The power-up Painkiller is a handy shield that deflects any single weapon impact. It doesn’t last long though, so getting the timing right is really important. As mentioned before, Firestorm boosts your speed for a moment. Ramraider causes your vehicle to disrupt other drivers very close to you, allowing you to easily clear a path ahead of you. Disruptor slows down other racers, proportionate to how far ahead of you they are.

The weapons and power-ups did remind me a bit of Mario Kart, though they are also different enough to be their own thing. The Painkiller is unique, though certain uses of a Shell or the Horn can be used similarly. The Firestorm is clearly like a Mushroom. The Ramraider is probably most like a short-term Star. Disruptor is clearly like Lightning. Scorpion is closest to the Red Shell. Assassin is clearly Blue Shell-like. Hydra, Spearhead and Raptor are unique enough to be their own thing, though as for filling a role, I guess Fireflower and Green Shell could be the most similar I suppose.

However, unlike said Mario Kart, skill has much more of an impact on your final success. You also go much, much faster – there is Low, Normal, and Wild engine power, not unlike Mario Kart’s 50cc/100cc/150cc system. But the speeds you can go are pretty crazy. Low has you averaging in the 200mph range, with boosts in the 300s. Normal has you averaging in the low 300s with boosts into the 400s. Wild has averages in the 300s, with boost that can easily clear 500+. Depending on the car, I’m sure that the advertised 767mph is totally attainable. And if you aren’t a fan of miles per hour, kilometers is also available, as is Mach – it’s pretty hard to surpass Mach 1, but hey, you can give it a try.

Also, weapons, while they do have an impact, are nowhere near as crazy as said kart racers, despite having similarities. If you are good at going fast, dodging obstacles, and managing turns well, you have a great chance at victory. Besides, at those speeds, it will take opponents of considerable skill to catch you.

GRIP: Combat Racing
Score Breakdown:
Higher is better
(10/10 is perfect)

Game Score - 92%
Gameplay - 18/20
Graphics - 10/10
Sound - 9/10
Stability - 5/5
Controls - 4/5

Morality Score - 90%
Violence - 7/10
Language - 8/10
Sexual Content - 10/10
Occult/Supernatural - 10/10
Cultural/Moral/Ethical - 10/10

All power-ups also have a charge-up mode, which is unfortunately not available in campaign mode. If you have two power-ups, you can hold down the button on the one you want to keep which sacrifices the other one to make the first much more powerful. This can change the behavior pretty significantly, and is a nice variation to the already powerful pickups.

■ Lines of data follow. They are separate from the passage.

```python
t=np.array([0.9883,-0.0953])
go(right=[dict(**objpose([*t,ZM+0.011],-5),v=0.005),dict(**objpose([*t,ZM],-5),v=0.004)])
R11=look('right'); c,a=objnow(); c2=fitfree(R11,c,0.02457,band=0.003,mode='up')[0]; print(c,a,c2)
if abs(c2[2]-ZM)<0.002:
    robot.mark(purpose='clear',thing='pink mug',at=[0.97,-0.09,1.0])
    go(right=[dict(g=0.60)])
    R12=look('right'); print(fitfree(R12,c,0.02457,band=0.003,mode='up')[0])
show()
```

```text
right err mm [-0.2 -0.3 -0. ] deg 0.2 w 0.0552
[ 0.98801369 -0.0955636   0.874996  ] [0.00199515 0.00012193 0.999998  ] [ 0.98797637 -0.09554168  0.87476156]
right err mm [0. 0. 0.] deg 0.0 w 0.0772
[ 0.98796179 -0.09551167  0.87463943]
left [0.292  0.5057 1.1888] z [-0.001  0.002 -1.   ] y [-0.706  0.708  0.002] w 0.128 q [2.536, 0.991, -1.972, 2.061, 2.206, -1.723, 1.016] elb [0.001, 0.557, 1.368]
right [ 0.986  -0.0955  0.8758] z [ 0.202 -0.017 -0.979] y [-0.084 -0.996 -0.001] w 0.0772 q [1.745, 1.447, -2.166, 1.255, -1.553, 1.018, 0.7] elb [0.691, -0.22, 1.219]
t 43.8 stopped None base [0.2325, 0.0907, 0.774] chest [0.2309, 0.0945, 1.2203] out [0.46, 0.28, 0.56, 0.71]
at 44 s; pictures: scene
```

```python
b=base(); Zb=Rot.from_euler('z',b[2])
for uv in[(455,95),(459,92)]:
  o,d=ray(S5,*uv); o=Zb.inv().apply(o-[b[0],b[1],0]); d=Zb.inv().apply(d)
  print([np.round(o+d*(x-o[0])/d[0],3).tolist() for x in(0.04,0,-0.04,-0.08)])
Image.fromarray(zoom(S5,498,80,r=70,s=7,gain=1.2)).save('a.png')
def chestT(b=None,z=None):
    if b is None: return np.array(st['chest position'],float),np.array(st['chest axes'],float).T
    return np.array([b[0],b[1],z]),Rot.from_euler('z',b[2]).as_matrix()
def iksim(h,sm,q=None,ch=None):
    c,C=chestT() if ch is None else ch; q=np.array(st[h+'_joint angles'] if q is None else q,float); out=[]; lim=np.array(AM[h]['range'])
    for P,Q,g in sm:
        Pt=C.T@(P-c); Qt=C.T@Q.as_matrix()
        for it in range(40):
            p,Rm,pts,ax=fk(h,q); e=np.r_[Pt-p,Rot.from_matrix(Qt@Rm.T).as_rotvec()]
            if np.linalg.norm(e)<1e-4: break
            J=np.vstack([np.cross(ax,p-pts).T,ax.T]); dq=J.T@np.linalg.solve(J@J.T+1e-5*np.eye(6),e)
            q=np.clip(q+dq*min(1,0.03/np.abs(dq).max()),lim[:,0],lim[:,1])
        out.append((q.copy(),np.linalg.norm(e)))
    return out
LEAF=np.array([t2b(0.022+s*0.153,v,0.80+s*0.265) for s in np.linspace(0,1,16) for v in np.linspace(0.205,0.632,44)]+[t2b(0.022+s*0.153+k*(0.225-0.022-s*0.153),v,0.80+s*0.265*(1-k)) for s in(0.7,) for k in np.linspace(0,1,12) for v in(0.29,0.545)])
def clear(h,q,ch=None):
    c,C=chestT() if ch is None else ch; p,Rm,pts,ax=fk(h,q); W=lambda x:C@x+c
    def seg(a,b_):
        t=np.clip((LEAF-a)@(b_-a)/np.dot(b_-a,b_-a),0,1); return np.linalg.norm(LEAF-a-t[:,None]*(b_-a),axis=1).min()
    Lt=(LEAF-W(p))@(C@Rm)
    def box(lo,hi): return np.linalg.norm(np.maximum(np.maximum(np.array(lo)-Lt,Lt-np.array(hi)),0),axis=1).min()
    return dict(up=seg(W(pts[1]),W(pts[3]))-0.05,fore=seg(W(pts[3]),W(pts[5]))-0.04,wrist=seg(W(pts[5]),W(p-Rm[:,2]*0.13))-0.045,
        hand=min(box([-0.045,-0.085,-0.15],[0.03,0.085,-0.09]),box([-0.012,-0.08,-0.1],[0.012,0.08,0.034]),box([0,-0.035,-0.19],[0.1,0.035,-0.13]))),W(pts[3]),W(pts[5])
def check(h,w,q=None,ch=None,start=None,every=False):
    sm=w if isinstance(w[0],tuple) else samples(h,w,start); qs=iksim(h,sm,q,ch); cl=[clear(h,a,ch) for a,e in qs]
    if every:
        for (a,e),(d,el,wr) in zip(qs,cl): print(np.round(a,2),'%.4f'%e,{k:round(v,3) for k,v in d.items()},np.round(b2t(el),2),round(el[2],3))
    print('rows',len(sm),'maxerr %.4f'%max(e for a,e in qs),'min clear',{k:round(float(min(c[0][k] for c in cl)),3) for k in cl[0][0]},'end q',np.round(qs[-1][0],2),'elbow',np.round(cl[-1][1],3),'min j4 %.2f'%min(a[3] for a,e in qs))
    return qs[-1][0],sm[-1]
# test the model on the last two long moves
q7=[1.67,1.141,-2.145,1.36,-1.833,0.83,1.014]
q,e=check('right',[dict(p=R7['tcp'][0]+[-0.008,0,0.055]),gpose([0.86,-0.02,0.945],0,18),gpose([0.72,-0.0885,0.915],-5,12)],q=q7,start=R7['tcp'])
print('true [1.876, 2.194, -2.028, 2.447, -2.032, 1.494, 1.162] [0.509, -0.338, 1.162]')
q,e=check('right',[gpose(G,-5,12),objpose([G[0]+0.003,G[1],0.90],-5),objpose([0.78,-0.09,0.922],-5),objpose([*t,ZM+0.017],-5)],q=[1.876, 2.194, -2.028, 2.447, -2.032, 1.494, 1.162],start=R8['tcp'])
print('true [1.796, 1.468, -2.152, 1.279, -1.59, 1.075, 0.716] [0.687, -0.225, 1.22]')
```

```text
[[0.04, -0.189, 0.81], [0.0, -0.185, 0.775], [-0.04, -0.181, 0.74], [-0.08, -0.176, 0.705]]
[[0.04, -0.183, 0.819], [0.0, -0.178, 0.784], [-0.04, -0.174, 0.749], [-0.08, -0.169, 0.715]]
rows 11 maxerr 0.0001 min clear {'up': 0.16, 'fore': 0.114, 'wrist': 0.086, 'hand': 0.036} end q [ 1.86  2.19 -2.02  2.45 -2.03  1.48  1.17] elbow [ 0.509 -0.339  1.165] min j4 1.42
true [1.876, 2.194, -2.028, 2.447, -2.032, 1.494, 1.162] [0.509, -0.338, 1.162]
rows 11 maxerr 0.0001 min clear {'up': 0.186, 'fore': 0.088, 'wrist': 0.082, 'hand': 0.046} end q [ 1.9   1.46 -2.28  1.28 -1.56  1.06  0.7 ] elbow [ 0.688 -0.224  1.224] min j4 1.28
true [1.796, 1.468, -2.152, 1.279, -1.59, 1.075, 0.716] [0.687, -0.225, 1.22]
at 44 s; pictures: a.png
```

There are fourteen vehicles that you can race as, with many of them unlocking as you play more and more. Each race you take a part in earns you some experience, with placing better earning you more. Some of the other tasks, like Carkour, also earn experience. Each car plays quite differently, and also looks the part. I found the variation on acceleration, maximum speed, grip, brakes, and strength to really make a difference. Acceleration is really important if you make a lot of mistakes. Maximum speed is great, but hard to maintain without a lot of skill, as the faster you go, the harder it is to turn. Grip has a much larger impact than I expected. With a lower setting, you slip and slide, especially on ice levels. Cars with a high grip (though usually slower) hold quite well. I didn’t notice much on brakes, but strength helps you push your weight around when you impact other cars.

The graphics are very nice, and do a wonderful job conveying a sense of speed. It uses the Unreal Engine, and looks fantastic, and scales down very well if you wish to play it on lower-end hardware. I was able to make it quite playable on my handheld PC, the GPD Win 2, though it certainly stressed that tiny little system quite a bit. It flew through that battery probably as quickly as I’ve ever seen any game do so. I still got a couple of hours out of it though. The music is fast-moving techno, and sounds fine, though not particularly memorable. The sound effects are great and do quite a good job for themselves.

This is a game that I can safely recommend to all but the youngest players. There is vehicular violence, though no one dies as far as I can tell. The backstory does mention death, and uses the word ‘h*ll’ once as a curse, though most people will not even look at it, since it’s buried under the boring ‘Game Info’ section next to the manual (and who reads those, right?).

The interface is fine 95% of the time, though the car customization UI could use a bit of tweaking. For instance, if you customize a specific model car, it doesn’t save it unless you save it to a profile. I would much rather have it save automatically while having a reset button. It’s also a shame that the many custom tire options don’t actually affect the car’s performance in any way. It would be nice if there were further customization options available rather than just the cars.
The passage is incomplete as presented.